The “smoking gun” in the Trump impeachment inquiry explained

Why hide a perfect call?
Why hide a perfect call?
Image: Reuters/Carlo Allegri
We may earn a commission from links on this page.

The impeachment inquiry into US president Donald Trump’s Ukraine dealings continues today, with Army lt. col. Alexander Vindman, director of European affairs for the National Security Council (NSC), scheduled to testify.

But the “smoking gun” in this case, Trump’s July 25 phone call with Ukrainian president Volodymyr Zelensky eliciting “a favor,” is already out and has been for months. Robert Litt, former general counsel for the Director of National Intelligence, spoke to Quartz about the critical phone call, how it was stored, and why it’s so important.

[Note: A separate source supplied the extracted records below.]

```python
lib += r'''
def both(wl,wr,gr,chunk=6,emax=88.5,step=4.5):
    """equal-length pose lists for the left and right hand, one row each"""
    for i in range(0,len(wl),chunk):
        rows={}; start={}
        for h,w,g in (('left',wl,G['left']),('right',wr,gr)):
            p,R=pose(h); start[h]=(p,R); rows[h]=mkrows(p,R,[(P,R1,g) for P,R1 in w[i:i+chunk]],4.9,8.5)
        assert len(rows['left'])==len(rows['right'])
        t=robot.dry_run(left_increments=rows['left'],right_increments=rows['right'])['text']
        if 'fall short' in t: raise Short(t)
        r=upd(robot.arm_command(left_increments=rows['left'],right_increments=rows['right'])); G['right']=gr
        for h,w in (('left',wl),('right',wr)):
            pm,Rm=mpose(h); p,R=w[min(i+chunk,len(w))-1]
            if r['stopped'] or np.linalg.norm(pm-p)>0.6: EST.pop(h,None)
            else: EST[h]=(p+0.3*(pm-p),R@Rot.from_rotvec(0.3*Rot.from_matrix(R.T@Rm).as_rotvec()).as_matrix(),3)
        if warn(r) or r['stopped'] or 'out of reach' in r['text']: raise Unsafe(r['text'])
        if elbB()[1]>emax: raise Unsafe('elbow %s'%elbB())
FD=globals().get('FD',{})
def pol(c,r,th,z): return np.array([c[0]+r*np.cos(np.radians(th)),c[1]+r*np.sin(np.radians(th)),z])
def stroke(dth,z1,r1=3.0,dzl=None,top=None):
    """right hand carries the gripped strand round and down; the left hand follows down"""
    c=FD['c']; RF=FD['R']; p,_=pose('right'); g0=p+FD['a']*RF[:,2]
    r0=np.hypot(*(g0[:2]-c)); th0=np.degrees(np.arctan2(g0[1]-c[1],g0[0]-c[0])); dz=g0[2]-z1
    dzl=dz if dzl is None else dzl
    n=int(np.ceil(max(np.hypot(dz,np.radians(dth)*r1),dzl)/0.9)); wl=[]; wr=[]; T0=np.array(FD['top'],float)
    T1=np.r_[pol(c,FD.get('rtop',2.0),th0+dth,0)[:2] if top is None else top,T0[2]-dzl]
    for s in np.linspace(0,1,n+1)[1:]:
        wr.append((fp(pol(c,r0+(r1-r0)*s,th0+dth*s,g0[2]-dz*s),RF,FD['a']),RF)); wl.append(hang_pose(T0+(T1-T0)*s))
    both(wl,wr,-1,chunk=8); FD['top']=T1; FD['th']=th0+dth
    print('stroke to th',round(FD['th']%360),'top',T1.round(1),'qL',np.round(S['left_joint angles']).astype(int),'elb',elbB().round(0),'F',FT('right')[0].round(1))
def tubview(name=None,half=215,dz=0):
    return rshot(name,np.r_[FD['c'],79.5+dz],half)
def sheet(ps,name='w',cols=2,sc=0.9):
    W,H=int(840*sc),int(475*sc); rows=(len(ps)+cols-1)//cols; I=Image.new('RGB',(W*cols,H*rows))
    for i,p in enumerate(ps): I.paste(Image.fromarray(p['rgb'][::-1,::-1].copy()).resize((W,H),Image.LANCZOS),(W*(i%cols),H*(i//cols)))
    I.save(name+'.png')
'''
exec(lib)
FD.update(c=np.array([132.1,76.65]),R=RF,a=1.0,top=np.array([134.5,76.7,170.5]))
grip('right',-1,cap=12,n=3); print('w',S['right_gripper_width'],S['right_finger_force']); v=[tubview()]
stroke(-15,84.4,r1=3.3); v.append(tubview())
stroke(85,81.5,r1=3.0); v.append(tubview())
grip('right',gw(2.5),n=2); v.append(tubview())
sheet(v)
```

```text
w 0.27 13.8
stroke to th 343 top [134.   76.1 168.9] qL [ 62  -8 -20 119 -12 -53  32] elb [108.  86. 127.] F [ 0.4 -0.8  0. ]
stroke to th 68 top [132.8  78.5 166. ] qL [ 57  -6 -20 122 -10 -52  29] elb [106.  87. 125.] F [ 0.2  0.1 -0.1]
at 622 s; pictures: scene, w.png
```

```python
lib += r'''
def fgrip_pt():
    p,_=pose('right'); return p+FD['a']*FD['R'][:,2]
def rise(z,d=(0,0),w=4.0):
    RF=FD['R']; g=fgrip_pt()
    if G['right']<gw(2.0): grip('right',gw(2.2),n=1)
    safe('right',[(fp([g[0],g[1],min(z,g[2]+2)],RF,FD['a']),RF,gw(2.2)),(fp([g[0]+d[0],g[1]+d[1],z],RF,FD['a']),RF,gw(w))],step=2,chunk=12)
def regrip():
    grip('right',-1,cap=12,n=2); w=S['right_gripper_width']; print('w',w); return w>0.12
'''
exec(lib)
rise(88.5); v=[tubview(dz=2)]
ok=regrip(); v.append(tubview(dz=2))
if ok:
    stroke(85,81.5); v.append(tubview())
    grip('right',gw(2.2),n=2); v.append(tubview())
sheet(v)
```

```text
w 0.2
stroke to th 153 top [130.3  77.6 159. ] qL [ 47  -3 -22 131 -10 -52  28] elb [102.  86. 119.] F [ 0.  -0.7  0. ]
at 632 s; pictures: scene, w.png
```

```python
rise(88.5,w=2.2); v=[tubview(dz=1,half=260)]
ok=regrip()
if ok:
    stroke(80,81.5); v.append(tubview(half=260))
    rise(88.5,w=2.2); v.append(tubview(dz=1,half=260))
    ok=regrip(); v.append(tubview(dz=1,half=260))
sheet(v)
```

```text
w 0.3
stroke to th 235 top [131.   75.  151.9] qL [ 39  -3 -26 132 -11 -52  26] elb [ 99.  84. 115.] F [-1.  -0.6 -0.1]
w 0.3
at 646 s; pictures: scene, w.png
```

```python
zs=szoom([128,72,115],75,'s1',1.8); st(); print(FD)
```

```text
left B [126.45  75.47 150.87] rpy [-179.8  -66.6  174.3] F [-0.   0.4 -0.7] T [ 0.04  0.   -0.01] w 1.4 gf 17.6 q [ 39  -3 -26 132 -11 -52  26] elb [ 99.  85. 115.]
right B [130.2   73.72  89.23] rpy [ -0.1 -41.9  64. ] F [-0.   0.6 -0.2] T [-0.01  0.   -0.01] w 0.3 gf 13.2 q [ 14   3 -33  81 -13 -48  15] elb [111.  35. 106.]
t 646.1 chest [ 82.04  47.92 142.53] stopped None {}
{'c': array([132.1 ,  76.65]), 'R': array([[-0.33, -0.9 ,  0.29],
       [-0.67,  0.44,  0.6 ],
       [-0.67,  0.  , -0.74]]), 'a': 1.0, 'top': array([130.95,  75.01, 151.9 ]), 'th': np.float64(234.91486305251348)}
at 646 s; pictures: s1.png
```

Litt says that the Trump administration’s decision to store the call record on national security servers, rather than following the usual communications protocols for such exchanges, is suspect because it is unusual. In criminal law parlance, Litt says, it shows “consciousness of guilt,” an awareness on the administration’s part that the president’s statements during the call were problematic and must be hidden.

Vindman’s previous closed-door House testimony on Oct. 29, the transcript (pdf) of which has already been released, supports Litt’s conclusion.

What we already know

On July 25, Trump spoke on the phone with Ukrainian president Volodymyr Zelensky and asked him to “do us a favor” by investigating his political rival, former US vice president Joe Biden, a 2020 Democratic presidential candidate. Specifically, Trump wanted Ukraine to inquire into whether Biden used his political influence on behalf of his son, Hunter, who was then a board member of Ukrainian gas company Burisma.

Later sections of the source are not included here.